Henry Ford wisely chose not to try to build the factory from scratch on-site in Russia with its problems of shortages of materials and skills. Instead he built an exact duplicate of his Michigan plant at another site in Michigan. Once that factory was built and operational he had it disassembled and shipped to south Russia where is was re-assembled. So Stalin got his tractor factory but at great cost in terms of the capital that the Soviet Union had to work with. It was a capital-intensive plant in a country that was desparately short of capital. One project that was desparately short of capital in the form of simple tools was the project building the Baltic-White Sea Canal. The allocation of capital between the tractor factory and canal-building project was a tragic misallocation of capital.
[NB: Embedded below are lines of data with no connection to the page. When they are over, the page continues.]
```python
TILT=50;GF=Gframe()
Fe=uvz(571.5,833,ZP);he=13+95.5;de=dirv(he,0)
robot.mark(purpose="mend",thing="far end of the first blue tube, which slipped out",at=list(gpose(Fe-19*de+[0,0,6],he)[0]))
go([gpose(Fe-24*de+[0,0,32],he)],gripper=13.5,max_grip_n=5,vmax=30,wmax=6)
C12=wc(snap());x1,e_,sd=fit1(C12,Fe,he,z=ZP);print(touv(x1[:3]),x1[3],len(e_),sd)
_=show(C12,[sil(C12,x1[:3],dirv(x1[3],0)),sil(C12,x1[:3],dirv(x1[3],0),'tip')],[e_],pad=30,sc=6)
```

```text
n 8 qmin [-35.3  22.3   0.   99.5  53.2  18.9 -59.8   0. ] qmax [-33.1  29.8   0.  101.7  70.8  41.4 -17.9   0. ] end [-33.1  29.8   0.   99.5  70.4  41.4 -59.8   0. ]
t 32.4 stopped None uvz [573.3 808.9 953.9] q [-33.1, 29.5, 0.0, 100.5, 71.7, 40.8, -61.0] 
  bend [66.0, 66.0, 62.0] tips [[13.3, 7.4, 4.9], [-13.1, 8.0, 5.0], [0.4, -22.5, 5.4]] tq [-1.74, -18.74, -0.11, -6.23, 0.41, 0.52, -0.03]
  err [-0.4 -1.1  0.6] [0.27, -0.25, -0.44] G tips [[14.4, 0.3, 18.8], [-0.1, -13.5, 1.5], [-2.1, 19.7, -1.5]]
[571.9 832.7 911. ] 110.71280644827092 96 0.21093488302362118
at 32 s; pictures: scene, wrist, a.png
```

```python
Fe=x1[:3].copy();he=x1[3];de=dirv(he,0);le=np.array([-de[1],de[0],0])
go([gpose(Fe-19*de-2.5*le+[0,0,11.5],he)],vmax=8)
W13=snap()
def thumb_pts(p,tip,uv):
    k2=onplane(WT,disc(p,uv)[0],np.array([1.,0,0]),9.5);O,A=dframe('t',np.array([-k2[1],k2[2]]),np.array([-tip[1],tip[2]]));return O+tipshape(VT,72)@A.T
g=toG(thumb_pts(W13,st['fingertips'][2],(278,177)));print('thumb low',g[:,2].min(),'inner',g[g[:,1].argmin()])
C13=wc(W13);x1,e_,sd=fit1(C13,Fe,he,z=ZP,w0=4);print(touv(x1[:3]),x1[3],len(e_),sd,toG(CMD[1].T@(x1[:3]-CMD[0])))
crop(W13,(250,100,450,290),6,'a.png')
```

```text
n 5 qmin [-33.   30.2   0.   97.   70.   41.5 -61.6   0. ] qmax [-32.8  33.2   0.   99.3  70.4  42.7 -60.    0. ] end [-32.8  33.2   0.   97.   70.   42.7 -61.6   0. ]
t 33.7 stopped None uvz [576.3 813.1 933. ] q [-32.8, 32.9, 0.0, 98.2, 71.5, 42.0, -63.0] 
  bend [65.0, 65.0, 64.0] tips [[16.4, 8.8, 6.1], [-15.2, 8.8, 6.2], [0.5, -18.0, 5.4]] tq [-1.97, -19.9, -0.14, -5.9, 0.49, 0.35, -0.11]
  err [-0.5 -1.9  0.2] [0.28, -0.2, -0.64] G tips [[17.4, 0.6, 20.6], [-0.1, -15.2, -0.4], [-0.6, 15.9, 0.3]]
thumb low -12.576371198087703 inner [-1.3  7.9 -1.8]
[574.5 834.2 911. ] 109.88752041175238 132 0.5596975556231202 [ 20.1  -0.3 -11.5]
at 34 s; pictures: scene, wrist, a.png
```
About three hundred thousand prisoners died building the canal. Years after its construction Alexandr Solzhenitsin viewed its operation. While he was viewing it two ships were in view. One ship was traveling south with the same type of cargo as the ship that was traveling north. Solzhenitsin noted that two ships were canceling out the effects of each other. A more rational system would have avoided the wasteful cross hauling and distributed their cargoes untransported.